クイズ・雑学系グッズ(出題カード・回答ボードなど)
出題する側と答える側に分かれる形式は、司会進行がいる前提で成立する。幹事や特定の1人が仕切れる場なら問題ないが、進行役が不在だと途中で失速しやすい。ルール自体はシンプルなものが多く、酔っていても回しやすいのは利点になる。
変装・仮装・写真映え系グッズ
被り物やコスプレ小物は、写真映えという点で盛り上がりを作りやすい一方、荷物としてかさばりやすく、店によっては持ち込みに気を遣う。二次会やカラオケなど、写真を撮る前提の場に向くカテゴリで、格式のある店や取引先が同席する飲み会には向かない。
スマホ完結型(アプリ・Web上のゲーム)
物理的なモノを持ち込まない分、持ち込みの制約は実質クリアできる。人数の変動にも強く、参加者のスマホがあれば人数分の道具を用意する必要もない。難点は通信環境や画面の見づらさに左右されること、そして「結局スマホを見ている」という点で対面の飲み会らしさがやや薄れることだ。
飲ませるための道具は選ばない
グッズを選ぶ際に、もう一つ触れておきたい条件がある。一気飲みや罰ゲームで飲ませることを目的にした道具は、そもそも選択肢に入れないという方針だ。
ASK(認定NPO法人アルコール薬物問題全国市民協会)は、飲酒の強要・イッキ飲みや早飲み競争・意図的な酔いつぶしを、アルコールハラスメントの典型的な行為として挙げている。盛り上げようとして選んだ道具が、誰かにとっては「飲まされる」体験になっていないか——グッズを選ぶ段階で、一度立ち止まって確認しておきたいポイントだ。
盛り上げることと飲ませることは、本来別の目的だ。この記事で紹介したカテゴリは、いずれも飲まなくても楽しめる形式を前提にしている。
買う前の最終チェック
グッズ選びに時間をかけすぎるのも本末転倒なので、最後に短いチェックリストを置いておく。
- 持ち込み可否を店に確認したか(音・サイズ・片付け)
- 人数が当日ズレても成立する形式か
- 全員が同時に参加できる形式か
- 酔った状態の自分がルールを1分で説明できるか
4つとも問題なければ、そのグッズは今日の飲み会に向いている可能性が高い。ひとつでも引っかかったら、そのグッズは別の機会にとっておいたほうがいい。
価格帯も、数百円で買える紙製のカードから、数千円するボードゲーム型までさまざまだ。
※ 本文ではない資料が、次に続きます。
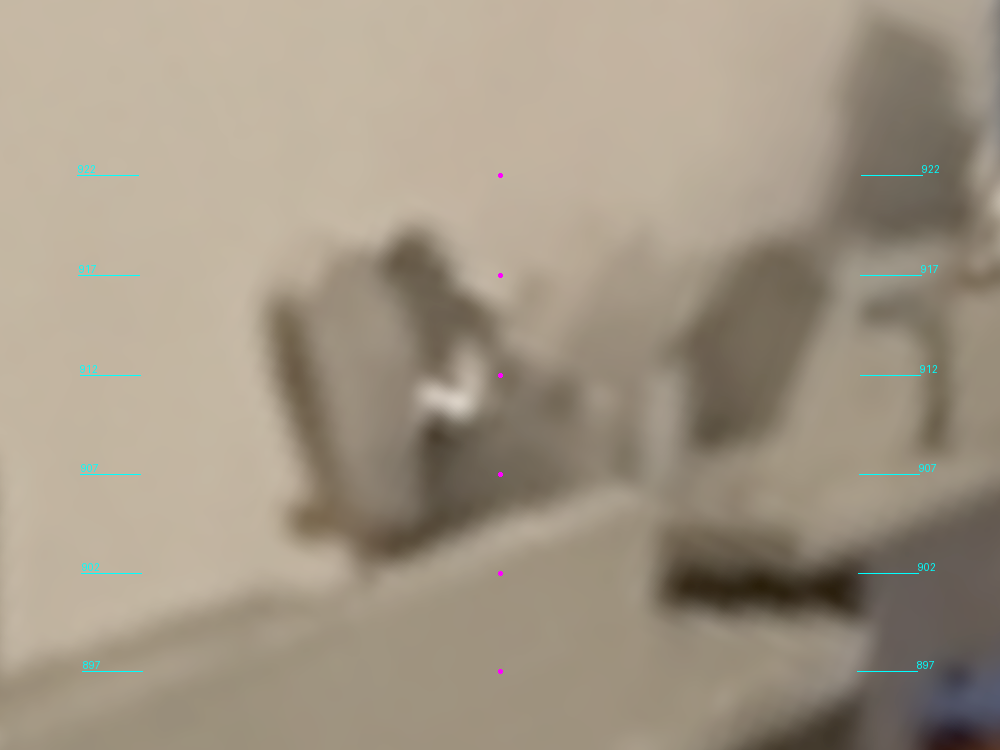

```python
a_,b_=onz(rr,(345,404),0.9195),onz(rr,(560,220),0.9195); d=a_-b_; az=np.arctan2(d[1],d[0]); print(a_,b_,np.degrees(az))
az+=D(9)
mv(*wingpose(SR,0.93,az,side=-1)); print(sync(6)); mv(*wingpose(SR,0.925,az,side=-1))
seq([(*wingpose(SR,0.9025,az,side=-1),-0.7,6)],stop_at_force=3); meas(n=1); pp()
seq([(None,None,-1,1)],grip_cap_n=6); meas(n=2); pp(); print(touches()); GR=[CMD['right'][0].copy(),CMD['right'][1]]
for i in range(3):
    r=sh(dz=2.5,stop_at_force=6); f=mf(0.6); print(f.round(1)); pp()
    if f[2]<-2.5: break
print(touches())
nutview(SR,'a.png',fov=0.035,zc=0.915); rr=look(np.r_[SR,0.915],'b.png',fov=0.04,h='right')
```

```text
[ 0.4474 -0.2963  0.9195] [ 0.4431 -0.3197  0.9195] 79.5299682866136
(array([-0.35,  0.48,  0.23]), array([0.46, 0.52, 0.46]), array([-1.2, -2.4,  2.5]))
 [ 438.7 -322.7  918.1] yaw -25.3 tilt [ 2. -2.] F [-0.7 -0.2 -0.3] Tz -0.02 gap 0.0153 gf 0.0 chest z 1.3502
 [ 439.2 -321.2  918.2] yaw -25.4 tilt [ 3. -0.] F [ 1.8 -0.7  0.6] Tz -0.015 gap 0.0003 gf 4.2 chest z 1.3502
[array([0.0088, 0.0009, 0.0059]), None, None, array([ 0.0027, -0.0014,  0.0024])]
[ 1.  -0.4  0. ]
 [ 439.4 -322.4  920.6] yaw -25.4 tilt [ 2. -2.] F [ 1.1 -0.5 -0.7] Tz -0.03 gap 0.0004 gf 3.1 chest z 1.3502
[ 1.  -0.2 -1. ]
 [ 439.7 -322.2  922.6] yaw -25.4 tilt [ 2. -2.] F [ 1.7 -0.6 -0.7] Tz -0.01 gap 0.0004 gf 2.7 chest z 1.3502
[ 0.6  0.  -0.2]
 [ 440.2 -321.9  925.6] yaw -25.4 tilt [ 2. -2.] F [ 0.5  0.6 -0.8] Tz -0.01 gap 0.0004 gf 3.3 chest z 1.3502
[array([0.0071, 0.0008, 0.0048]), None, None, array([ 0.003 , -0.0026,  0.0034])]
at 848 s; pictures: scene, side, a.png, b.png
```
値段が高い道具のほうが盛り上がるとは限らないので、まずは4条件をクリアする範囲で、予算に合うものを探すのが現実的な進め方になる。
買う前に:グッズなしで試せる選択肢
グッズを選ぶ4条件を並べてみると、結局「カードや紙、スマホで完結する軽いもの」が多くのシーンに対応しやすいことが分かる。逆に言えば、まだ何も買わなくても、同じ形式を無料で試せるということでもある。
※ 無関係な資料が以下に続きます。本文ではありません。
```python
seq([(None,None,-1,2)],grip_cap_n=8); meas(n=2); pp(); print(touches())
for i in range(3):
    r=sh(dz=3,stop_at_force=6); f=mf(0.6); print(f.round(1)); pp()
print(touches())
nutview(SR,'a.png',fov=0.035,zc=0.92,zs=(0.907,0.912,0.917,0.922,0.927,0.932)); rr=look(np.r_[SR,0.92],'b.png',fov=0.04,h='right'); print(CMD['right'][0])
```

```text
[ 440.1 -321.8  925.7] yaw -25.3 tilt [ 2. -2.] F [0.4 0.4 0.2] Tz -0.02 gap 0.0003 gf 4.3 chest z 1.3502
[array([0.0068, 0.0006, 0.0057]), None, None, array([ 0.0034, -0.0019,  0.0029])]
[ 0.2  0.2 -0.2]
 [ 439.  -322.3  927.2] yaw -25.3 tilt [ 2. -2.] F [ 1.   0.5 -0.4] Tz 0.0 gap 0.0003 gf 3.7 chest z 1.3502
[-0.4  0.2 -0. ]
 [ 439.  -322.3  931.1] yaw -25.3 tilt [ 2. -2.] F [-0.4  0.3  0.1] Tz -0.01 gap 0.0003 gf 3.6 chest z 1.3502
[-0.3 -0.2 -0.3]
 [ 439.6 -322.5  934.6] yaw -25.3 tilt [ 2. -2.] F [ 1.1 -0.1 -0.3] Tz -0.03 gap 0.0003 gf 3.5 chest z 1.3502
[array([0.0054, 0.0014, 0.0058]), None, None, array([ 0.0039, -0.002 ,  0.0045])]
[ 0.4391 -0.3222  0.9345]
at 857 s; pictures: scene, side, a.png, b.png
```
当サイトの[トークテーマルーレット](/)は、カードの代わりにスマホ1台でお題を引ける仕組みだ。飲み会・合コン向けの話題を選べば、その場の空気に合ったお題がランダムに出てくる。実際に回してみて「このテンポなら合いそう」と感じてから、紙のカードや専用グッズを買うか判断しても遅くない。
グッズを買うかどうかで迷ったとき、あるいは今日はまだ何も準備していないというときは、飲み会で話題がないときの乗り切り方も参考になる。グッズがなくても場をつなぐ方法を先に知っておくと、道具選びの基準にも余裕が生まれる。忘年会のように余興そのものを考える場面では、忘年会の余興とゲーム15選もあわせて読むと、グッズを使う具体的な企画のイメージが掴みやすい。
グッズは「保険」くらいの位置づけでいい
飲み会グッズは、あれば場を助けてくれる便利な道具だ。ただ、道具そのものが会話を作ってくれるわけではない。盛り上がるかどうかを最終的に決めるのは、その場にいる人たちの空気であって、グッズはそのきっかけを作る保険のようなものだと考えておくと、選ぶときも気が楽になる。
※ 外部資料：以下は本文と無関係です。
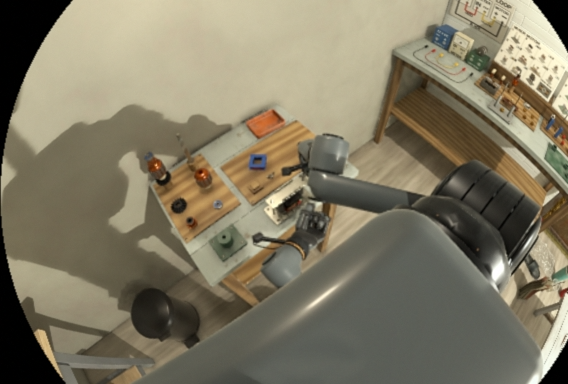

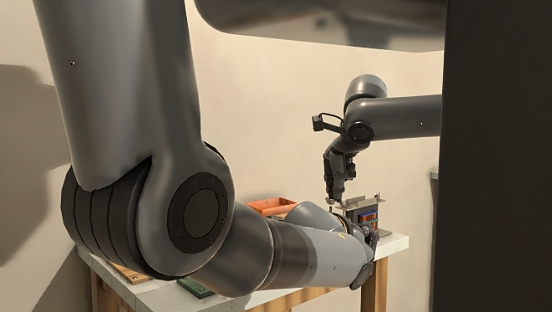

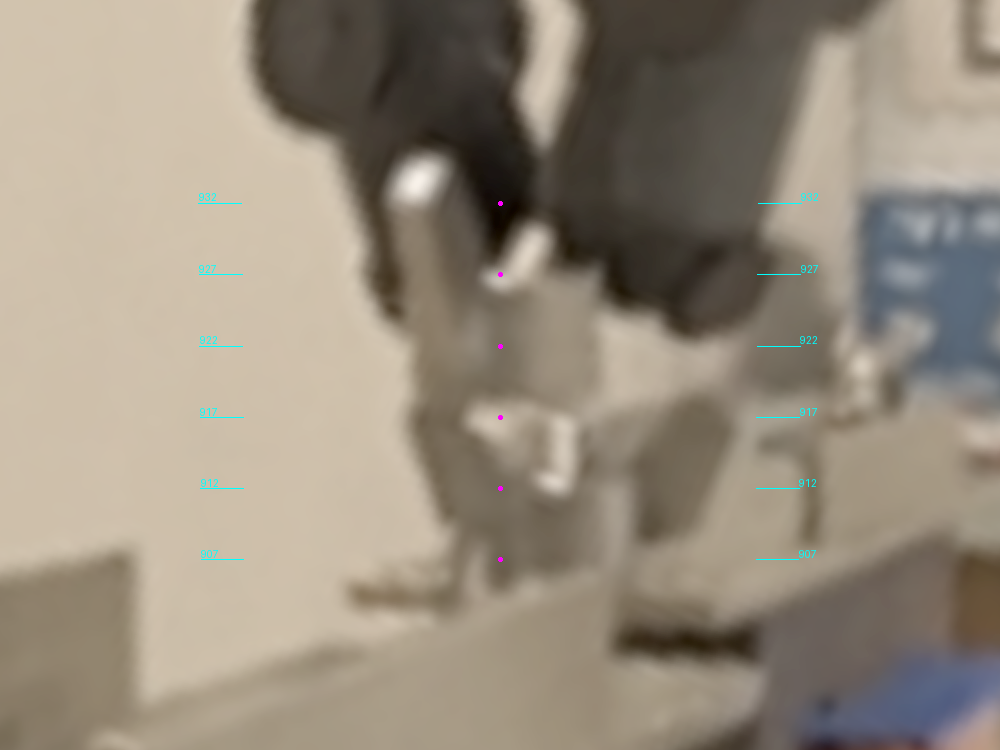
次に幹事を任されたら、まず4条件で今日のメンバーと会場を思い浮かべてみてほしい。持ち込めるか、人数の変動に耐えるか、全員が同時に参加できるか、酔っていても説明できるか——この4つをクリアするカテゴリから選べば、少なくとも「買ったのに出番がなかった」という空振りは避けられるはずだ。
参考情報
- ASK(認定NPO法人アルコール薬物問題全国市民協会)公式サイト — アルコールハラスメントの定義・啓発情報
- 健康に配慮した飲酒に関するガイドライン(e-ヘルスネット・厚生労働省) — 飲酒に関する健康情報
本記事は特定商品の推奨・優劣評価を行うものではなく、幹事の実務条件から見たカテゴリ単位の選び方を整理したものです。価格帯は2026年7月時点の一般的な傾向であり、個別の商品価格を保証するものではありません。